Paul Shultis Jr., chairman of the planning board that has overseen the project approval process, said Woodstock desperately needed housing for town employees and others so it could maintain some economic diversity. He said many critics were genuinely focused on environmental issues in a town where they often trump other concerns. But he was not moved by opponents’ arguments that the housing might go to outsiders and not to needy Woodstock residents. “You move from the city and buy a $1.5 million house, and you’re a Woodstocker,” he said. “You’re at sixty percent of the median income and you’re not a Woodstocker? I never got that.”
Yet, in Woodstock, as elsewhere, others remain unconvinced that building affordable housing should be a major priority, especially since there is less expensive real estate nearby. “It’s like if you can’t afford to live in Aspen, you don’t go to Aspen,” said Iris York, who lives near the project site. “You live where you can afford to live and where the jobs are. Go to Aspen and say: ‘What are you doing to make this affordable?’ They’ll laugh at you.” She and other critics said they would prefer to spend money upgrading existing substandard housing.
Rather than ending the controversies, the beginning of construction has brought attention to existing legal, procedural and environmental issues, and also created new ones. Most prominent are uncertainty over water service and questions over who may have to pay for more than $100,000 in well tests before the project can connect to the water system. Also, neighbors are irate over construction they say is ignoring the project’s permit requirements, an issue that will be aired at a public hearing.

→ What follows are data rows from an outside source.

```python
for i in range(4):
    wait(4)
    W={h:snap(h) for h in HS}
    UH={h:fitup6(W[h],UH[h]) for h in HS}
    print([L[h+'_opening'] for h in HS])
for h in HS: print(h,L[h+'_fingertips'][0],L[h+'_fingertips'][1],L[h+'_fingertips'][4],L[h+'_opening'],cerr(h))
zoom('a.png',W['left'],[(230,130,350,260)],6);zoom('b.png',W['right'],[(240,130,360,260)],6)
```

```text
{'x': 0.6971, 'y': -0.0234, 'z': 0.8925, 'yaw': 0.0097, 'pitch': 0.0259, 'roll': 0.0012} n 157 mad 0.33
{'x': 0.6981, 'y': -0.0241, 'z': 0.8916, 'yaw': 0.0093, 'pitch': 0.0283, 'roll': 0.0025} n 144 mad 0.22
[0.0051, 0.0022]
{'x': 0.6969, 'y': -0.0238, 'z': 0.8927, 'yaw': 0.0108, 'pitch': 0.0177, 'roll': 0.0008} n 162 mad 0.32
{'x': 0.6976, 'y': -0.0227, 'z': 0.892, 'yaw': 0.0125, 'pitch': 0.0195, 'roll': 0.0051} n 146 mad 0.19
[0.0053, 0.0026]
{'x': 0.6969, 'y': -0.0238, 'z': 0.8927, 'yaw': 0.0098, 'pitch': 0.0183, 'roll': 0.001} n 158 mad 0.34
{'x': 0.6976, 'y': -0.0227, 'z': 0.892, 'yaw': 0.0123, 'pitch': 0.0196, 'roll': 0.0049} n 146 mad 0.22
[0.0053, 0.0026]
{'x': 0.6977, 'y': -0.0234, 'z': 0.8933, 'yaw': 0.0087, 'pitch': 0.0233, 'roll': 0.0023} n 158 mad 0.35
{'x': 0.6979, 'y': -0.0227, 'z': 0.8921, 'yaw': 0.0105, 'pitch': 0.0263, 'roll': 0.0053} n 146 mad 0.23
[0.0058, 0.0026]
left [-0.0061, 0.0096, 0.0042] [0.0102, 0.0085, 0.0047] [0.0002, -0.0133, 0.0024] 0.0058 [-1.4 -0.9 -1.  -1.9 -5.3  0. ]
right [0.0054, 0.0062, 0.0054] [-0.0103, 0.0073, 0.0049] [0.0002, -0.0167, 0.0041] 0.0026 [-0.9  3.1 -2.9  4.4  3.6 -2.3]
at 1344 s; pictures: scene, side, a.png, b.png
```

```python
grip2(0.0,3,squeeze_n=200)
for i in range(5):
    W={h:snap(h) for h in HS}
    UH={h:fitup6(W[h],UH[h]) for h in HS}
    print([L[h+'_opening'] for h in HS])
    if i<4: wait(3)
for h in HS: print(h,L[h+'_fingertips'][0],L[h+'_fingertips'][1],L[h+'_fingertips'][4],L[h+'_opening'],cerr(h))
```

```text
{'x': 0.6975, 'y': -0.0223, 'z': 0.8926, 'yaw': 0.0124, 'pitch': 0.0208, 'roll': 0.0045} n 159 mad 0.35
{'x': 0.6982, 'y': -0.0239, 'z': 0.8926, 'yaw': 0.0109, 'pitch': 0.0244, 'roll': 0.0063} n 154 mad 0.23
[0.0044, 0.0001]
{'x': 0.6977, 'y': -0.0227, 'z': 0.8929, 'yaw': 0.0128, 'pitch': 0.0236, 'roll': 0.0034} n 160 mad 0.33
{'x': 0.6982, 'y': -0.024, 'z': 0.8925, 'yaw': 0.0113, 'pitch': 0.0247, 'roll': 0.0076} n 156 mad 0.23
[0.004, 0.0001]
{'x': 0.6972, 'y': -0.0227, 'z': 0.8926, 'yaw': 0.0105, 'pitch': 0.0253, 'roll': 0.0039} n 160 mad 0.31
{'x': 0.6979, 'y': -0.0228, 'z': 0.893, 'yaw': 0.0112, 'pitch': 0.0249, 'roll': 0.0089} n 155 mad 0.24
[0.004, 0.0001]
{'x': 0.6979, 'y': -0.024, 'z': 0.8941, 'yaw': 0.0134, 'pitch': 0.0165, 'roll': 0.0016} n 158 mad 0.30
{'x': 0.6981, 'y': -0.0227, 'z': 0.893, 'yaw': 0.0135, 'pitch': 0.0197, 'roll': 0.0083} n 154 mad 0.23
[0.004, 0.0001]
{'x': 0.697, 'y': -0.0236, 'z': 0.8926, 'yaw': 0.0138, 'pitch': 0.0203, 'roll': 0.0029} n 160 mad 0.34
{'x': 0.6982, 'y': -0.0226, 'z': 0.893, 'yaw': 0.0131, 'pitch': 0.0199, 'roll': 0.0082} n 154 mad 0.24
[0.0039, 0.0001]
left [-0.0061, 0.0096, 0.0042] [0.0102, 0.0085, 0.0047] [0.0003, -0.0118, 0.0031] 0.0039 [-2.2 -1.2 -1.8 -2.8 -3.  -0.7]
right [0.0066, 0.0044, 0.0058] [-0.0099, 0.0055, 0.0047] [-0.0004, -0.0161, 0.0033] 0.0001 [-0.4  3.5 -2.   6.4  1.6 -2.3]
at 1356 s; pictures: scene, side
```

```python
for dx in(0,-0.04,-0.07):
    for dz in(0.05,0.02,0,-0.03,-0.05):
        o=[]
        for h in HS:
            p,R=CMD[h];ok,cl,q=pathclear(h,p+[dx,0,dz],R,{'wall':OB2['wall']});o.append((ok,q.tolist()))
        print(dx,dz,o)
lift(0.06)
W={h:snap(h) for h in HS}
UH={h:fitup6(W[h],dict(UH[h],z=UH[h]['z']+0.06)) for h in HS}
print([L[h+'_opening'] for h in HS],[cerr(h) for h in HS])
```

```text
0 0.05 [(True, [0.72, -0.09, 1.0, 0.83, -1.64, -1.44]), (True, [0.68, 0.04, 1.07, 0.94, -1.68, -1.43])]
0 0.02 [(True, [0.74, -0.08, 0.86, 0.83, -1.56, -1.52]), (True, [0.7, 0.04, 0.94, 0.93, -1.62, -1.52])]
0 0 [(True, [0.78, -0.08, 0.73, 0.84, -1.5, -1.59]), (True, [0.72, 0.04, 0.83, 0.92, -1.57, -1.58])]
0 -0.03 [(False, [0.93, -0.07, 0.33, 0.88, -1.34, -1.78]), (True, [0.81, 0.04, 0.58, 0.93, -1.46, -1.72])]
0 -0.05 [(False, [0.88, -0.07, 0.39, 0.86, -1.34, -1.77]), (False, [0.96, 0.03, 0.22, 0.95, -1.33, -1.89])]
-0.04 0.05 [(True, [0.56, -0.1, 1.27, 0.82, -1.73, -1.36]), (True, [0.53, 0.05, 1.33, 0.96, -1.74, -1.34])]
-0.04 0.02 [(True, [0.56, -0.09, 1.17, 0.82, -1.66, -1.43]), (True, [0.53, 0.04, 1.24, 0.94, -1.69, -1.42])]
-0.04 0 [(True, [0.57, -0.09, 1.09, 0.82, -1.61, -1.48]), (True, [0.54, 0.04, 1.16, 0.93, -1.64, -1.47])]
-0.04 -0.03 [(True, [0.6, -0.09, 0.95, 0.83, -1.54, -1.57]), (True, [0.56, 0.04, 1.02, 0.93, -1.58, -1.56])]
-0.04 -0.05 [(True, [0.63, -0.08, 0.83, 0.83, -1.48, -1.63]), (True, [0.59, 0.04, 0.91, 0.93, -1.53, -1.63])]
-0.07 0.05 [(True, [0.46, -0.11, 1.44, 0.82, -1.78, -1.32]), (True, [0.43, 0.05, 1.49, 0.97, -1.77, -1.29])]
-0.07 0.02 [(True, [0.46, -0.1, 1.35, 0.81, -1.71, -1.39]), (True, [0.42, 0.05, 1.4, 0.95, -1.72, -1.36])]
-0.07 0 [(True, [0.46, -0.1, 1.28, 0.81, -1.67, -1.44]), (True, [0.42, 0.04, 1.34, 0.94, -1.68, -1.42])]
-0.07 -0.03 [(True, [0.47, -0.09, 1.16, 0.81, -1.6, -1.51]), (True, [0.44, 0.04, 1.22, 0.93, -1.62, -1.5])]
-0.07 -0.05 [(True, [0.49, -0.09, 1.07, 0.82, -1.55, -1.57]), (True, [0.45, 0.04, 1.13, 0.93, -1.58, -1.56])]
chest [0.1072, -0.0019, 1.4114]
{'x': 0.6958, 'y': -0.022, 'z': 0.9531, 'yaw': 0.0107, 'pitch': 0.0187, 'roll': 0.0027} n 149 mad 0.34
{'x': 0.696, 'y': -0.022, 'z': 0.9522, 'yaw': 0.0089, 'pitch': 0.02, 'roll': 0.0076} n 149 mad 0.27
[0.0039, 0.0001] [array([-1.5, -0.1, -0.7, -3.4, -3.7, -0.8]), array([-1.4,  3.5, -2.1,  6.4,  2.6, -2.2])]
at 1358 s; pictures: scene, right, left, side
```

Moran, the town supervisor, said it was very unlikely the project could be derailed. Still, he said, of residents paying attention, perhaps half support it and half do not. “People on both sides just want some resolution,” he said. “But people have different ideas what a perfect resolution would be.”
Rico says the post title, for the children out there, is a line from the movie about Woodstock, the concert, and the first line of the article is from a Joni Mitchell song, Big Yellow Taxi... (But 'ten units would be set aside for artists and writers'? Unusual, but excellent.)